Las campañas de estigmatización han tenido diversos blancos a lo largo de nuestra historia reciente. El ejemplo más aberrante es la construcción del enemigo “subversivo”, que extremó la negación del otro hasta el exterminio físico y su posterior dilución simbólica en la figura del desaparecido. Daniel Feierstein se refiere al genocidio como una “tecnología de poder”, que es capaz de “estructurar –sea a través de la creación, destrucción o reorganización– relaciones sociales en una sociedad determinada, los modos en que los grupos se vinculan entre sí y consigo mismos, y aquellos a través de los cuales construyen su propia identidad, la identidad de sus semejantes y la alteridad de sus ‘otros’” [1]. El proyecto de la última dictadura cívico-militar, como práctica social reorganizadora, no podía llevarse a cabo sin la anterior prefiguración de un otro amenazante. Ese quehacer discursivo creó las condiciones de posibilidad para normalizar la violencia en nombre del “bien común”.

Es insoslayable que los medios dominantes tienen un rol privilegiado en la construcción del sentido común y, en consecuencia, una responsabilidad primaria en la demarcación de las imágenes estereotipadas del malestar. No hay ningún trasfondo maquineo en aseverar que el periodismo es una profesión dedicada a la modelación del sentido. Es simplemente la materia prima con la que las industrias mediáticas trabajan. El quid de la cuestión es que, en este rubro, la híper-concentración empresarial se traduce en la producción en serie de estigmas.

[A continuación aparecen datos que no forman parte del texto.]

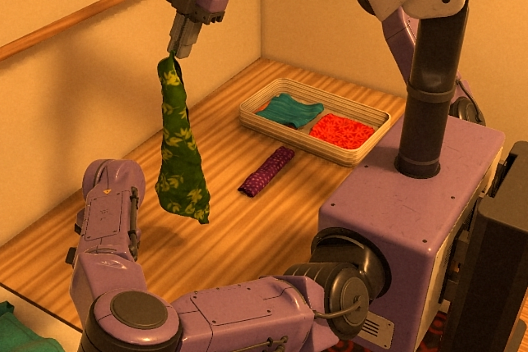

El target de la construcción de la otredad negativa en la Argentina democrática son los varones jóvenes de sectores populares. A partir de la imagen tipificada del “pibe chorro” se ha ocultado y promovido la aceptación de centenares de crímenes anuales a manos de las fuerzas de seguridad. Dice Raúl Zaffaroni: “Los ellos de la criminología mediática molestan, impiden dormir con puertas y ventanas abiertas, perturban las vacaciones, amenazan a los niños, ensucian en todos lados y por eso deben ser separados de la sociedad, para dejarnos vivir tranquilos, sin miedos, para resolver todos nuestros problemas. Para eso es necesario que la policía nos proteja de sus acechanzas perversas sin ningún obstáculo ni límite, porque nosotros somos limpios, puros, inmaculados” [2]. El bien preciado a defender de los villanos de esta narrativa no es ya la vida de la población, sino la propiedad privada.

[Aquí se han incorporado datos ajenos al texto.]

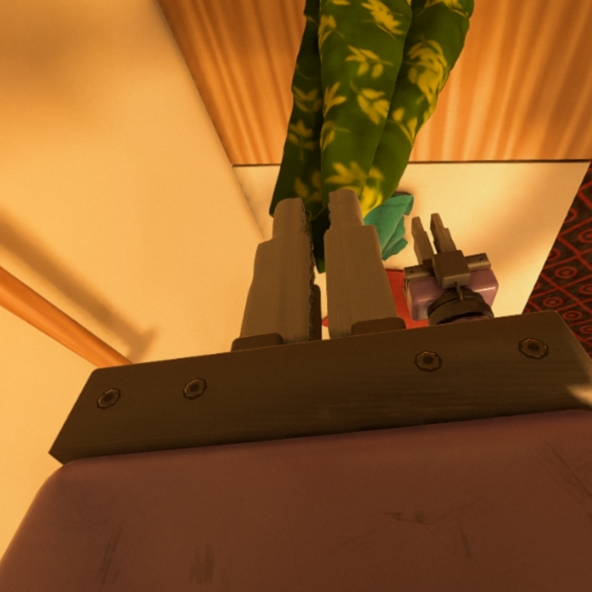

A continuación, un esbozo de dos figuras paradigmáticas sobre las que se ha direccionado el hostigamiento mediático en los últimos años.

Los «planeros»
No hay que tener un ojo muy avezado para decodificar cuál es la dicotomía amigo/enemigo que propugna La Nación. En su edición del 28 de enero, el diario publicó una columna de Marcelo Gioffré, intelectual orgánico a Patricia Bullrich, anunciando que la contradicción principal de su modelo civilizatorio es entre “los vagabundos” y “los que se sacrifican”. El ilustrador Alfredo Sábat terminó de correr el velo de la corrección política racializando el binomio: un negro cabeza de choripán versus un blanco cabeza de sushi, grieta patriótica mediante. Siempre es oportuno abrir un paréntesis para hacer un poco de etimología: el calificativo “burdo” significa “cosa tosca y de mala calidad” y proviene del latín burdus, que se traduce como “bastardo”, término utilizado a su vez como sinónimo de vil, infame, bajo.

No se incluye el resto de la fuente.